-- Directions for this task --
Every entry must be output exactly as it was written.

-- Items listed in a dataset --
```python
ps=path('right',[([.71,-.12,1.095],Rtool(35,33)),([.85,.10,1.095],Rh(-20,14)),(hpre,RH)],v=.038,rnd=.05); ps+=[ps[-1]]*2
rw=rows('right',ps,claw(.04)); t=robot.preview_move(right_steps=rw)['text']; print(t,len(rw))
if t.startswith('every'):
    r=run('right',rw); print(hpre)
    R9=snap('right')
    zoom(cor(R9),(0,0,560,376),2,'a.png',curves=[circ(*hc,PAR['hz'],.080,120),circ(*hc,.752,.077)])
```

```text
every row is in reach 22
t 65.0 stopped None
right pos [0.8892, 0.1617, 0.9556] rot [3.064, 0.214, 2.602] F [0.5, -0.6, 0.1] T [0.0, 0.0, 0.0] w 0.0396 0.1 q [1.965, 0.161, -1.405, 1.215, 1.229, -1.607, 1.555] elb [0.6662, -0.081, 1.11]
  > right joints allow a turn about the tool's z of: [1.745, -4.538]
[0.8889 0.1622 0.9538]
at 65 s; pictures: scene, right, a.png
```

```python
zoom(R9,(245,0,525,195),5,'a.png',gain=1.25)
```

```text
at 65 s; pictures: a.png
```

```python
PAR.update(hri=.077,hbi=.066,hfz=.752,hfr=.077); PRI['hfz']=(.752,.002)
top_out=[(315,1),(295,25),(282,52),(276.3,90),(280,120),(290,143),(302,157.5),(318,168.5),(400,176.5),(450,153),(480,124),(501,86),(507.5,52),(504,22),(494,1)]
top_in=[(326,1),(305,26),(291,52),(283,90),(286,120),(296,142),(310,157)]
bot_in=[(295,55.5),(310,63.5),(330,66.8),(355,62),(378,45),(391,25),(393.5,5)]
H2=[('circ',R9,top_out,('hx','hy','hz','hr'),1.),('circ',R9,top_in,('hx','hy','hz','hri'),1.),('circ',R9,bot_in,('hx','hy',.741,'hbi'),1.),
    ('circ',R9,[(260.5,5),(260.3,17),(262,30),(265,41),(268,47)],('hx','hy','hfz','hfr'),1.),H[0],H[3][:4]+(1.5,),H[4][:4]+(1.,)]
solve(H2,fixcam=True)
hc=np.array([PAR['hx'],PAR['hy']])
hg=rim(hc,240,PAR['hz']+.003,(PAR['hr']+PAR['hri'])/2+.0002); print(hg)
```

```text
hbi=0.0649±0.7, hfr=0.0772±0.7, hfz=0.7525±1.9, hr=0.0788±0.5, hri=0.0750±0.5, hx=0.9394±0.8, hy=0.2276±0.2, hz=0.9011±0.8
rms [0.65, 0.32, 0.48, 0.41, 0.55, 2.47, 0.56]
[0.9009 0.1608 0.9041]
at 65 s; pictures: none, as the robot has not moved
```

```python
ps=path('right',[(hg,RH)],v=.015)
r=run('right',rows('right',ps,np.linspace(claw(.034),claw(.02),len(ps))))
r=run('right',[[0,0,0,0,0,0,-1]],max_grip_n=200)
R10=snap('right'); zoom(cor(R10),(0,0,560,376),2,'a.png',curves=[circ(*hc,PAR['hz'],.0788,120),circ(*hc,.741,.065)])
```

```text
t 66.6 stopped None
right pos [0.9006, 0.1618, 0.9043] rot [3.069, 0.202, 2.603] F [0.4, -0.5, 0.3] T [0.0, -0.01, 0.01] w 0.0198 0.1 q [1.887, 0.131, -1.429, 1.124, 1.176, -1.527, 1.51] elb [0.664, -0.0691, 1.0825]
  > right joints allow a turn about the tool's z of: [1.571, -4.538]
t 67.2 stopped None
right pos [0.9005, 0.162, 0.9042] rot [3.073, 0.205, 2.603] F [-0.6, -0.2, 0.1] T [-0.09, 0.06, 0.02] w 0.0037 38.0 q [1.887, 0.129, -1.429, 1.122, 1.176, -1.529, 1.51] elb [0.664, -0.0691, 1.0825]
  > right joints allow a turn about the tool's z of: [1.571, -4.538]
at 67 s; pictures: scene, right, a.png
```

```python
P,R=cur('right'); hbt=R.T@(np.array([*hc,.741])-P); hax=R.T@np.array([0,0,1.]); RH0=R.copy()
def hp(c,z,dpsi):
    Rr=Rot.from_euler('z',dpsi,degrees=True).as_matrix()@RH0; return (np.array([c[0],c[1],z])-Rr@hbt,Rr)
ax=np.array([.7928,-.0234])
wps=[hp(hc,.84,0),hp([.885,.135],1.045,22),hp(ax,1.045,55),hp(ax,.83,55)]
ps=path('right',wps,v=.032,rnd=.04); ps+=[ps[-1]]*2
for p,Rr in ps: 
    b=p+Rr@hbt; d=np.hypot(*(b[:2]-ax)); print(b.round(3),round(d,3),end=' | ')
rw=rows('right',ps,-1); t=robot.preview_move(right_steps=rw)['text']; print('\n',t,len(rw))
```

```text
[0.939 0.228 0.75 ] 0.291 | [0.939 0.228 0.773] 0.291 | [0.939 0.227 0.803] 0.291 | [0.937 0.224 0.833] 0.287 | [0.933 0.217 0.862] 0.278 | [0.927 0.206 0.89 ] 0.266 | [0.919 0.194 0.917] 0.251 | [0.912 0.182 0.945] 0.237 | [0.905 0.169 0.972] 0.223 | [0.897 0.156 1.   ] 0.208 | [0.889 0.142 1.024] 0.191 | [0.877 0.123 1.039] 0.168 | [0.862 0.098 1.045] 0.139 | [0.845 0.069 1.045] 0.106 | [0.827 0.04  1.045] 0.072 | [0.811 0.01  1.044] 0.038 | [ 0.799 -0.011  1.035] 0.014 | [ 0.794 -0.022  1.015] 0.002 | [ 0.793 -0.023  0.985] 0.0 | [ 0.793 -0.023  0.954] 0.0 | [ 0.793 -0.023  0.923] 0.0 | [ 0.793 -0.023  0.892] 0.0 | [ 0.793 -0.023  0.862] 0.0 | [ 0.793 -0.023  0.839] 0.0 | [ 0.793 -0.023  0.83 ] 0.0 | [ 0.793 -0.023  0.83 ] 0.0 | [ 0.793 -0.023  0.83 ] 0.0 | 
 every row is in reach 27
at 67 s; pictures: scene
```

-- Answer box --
```python
ps=path('right',[([.71,-.12,1.095],Rtool(35,33)),([.85,.10,1.095],Rh(-20,14)),(hpre,RH)],v=.038,rnd=.05); ps+=[ps[-1]]*2
rw=rows('right',ps,claw(.04)); t=robot.preview_move(right_steps=rw)['text']; print(t,len(rw))
if t.startswith('every'):
    r=run('right',rw); print(hpre)
    R9=snap('right')
    zoom(cor(R9),(0,0,560,376),2,'a.png',curves=[circ(*hc,PAR['hz'],.080,120),circ(*hc,.752,.077)])
```

```text
every row is in reach 22
t 65.0 stopped None
right pos [0.8892, 0.1617, 0.9556] rot [3.064, 0.214, 2.602] F [0.5, -0.6, 0.1] T [0.0, 0.0, 0.0] w 0.0396 0.1 q [1.965, 0.161, -1.405, 1.215, 1.229, -1.607, 1.555] elb [0.6662, -0.081, 1.11]
  > right joints allow a turn about the tool's z of: [1.745, -4.538]
[0.8889 0.1622 0.9538]
at 65 s; pictures: scene, right, a.png
```

```python
zoom(R9,(245,0,525,195),5,'a.png',gain=1.25)
```

```text
at 65 s; pictures: a.png
```

```python
PAR.update(hri=.077,hbi=.066,hfz=.752,hfr=.077); PRI['hfz']=(.752,.002)
top_out=[(315,1),(295,25),(282,52),(276.3,90),(280,120),(290,143),(302,157.5),(318,168.5),(400,176.5),(450,153),(480,124),(501,86),(507.5,52),(504,22),(494,1)]
top_in=[(326,1),(305,26),(291,52),(283,90),(286,120),(296,142),(310,157)]
bot_in=[(295,55.5),(310,63.5),(330,66.8),(355,62),(378,45),(391,25),(393.5,5)]
H2=[('circ',R9,top_out,('hx','hy','hz','hr'),1.),('circ',R9,top_in,('hx','hy','hz','hri'),1.),('circ',R9,bot_in,('hx','hy',.741,'hbi'),1.),
    ('circ',R9,[(260.5,5),(260.3,17),(262,30),(265,41),(268,47)],('hx','hy','hfz','hfr'),1.),H[0],H[3][:4]+(1.5,),H[4][:4]+(1.,)]
solve(H2,fixcam=True)
hc=np.array([PAR['hx'],PAR['hy']])
hg=rim(hc,240,PAR['hz']+.003,(PAR['hr']+PAR['hri'])/2+.0002); print(hg)
```

```text
hbi=0.0649±0.7, hfr=0.0772±0.7, hfz=0.7525±1.9, hr=0.0788±0.5, hri=0.0750±0.5, hx=0.9394±0.8, hy=0.2276±0.2, hz=0.9011±0.8
rms [0.65, 0.32, 0.48, 0.41, 0.55, 2.47, 0.56]
[0.9009 0.1608 0.9041]
at 65 s; pictures: none, as the robot has not moved
```

```python
ps=path('right',[(hg,RH)],v=.015)
r=run('right',rows('right',ps,np.linspace(claw(.034),claw(.02),len(ps))))
r=run('right',[[0,0,0,0,0,0,-1]],max_grip_n=200)
R10=snap('right'); zoom(cor(R10),(0,0,560,376),2,'a.png',curves=[circ(*hc,PAR['hz'],.0788,120),circ(*hc,.741,.065)])
```

```text
t 66.6 stopped None
right pos [0.9006, 0.1618, 0.9043] rot [3.069, 0.202, 2.603] F [0.4, -0.5, 0.3] T [0.0, -0.01, 0.01] w 0.0198 0.1 q [1.887, 0.131, -1.429, 1.124, 1.176, -1.527, 1.51] elb [0.664, -0.0691, 1.0825]
  > right joints allow a turn about the tool's z of: [1.571, -4.538]
t 67.2 stopped None
right pos [0.9005, 0.162, 0.9042] rot [3.073, 0.205, 2.603] F [-0.6, -0.2, 0.1] T [-0.09, 0.06, 0.02] w 0.0037 38.0 q [1.887, 0.129, -1.429, 1.122, 1.176, -1.529, 1.51] elb [0.664, -0.0691, 1.0825]
  > right joints allow a turn about the tool's z of: [1.571, -4.538]
at 67 s; pictures: scene, right, a.png
```

```python
P,R=cur('right'); hbt=R.T@(np.array([*hc,.741])-P); hax=R.T@np.array([0,0,1.]); RH0=R.copy()
def hp(c,z,dpsi):
    Rr=Rot.from_euler('z',dpsi,degrees=True).as_matrix()@RH0; return (np.array([c[0],c[1],z])-Rr@hbt,Rr)
ax=np.array([.7928,-.0234])
wps=[hp(hc,.84,0),hp([.885,.135],1.045,22),hp(ax,1.045,55),hp(ax,.83,55)]
ps=path('right',wps,v=.032,rnd=.04); ps+=[ps[-1]]*2
for p,Rr in ps: 
    b=p+Rr@hbt; d=np.hypot(*(b[:2]-ax)); print(b.round(3),round(d,3),end=' | ')
rw=rows('right',ps,-1); t=robot.preview_move(right_steps=rw)['text']; print('\n',t,len(rw))
```

```text
[0.939 0.228 0.75 ] 0.291 | [0.939 0.228 0.773] 0.291 | [0.939 0.227 0.803] 0.291 | [0.937 0.224 0.833] 0.287 | [0.933 0.217 0.862] 0.278 | [0.927 0.206 0.89 ] 0.266 | [0.919 0.194 0.917] 0.251 | [0.912 0.182 0.945] 0.237 | [0.905 0.169 0.972] 0.223 | [0.897 0.156 1.   ] 0.208 | [0.889 0.142 1.024] 0.191 | [0.877 0.123 1.039] 0.168 | [0.862 0.098 1.045] 0.139 | [0.845 0.069 1.045] 0.106 | [0.827 0.04  1.045] 0.072 | [0.811 0.01  1.044] 0.038 | [ 0.799 -0.011  1.035] 0.014 | [ 0.794 -0.022  1.015] 0.002 | [ 0.793 -0.023  0.985] 0.0 | [ 0.793 -0.023  0.954] 0.0 | [ 0.793 -0.023  0.923] 0.0 | [ 0.793 -0.023  0.892] 0.0 | [ 0.793 -0.023  0.862] 0.0 | [ 0.793 -0.023  0.839] 0.0 | [ 0.793 -0.023  0.83 ] 0.0 | [ 0.793 -0.023  0.83 ] 0.0 | [ 0.793 -0.023  0.83 ] 0.0 | 
 every row is in reach 27
at 67 s; pictures: scene
```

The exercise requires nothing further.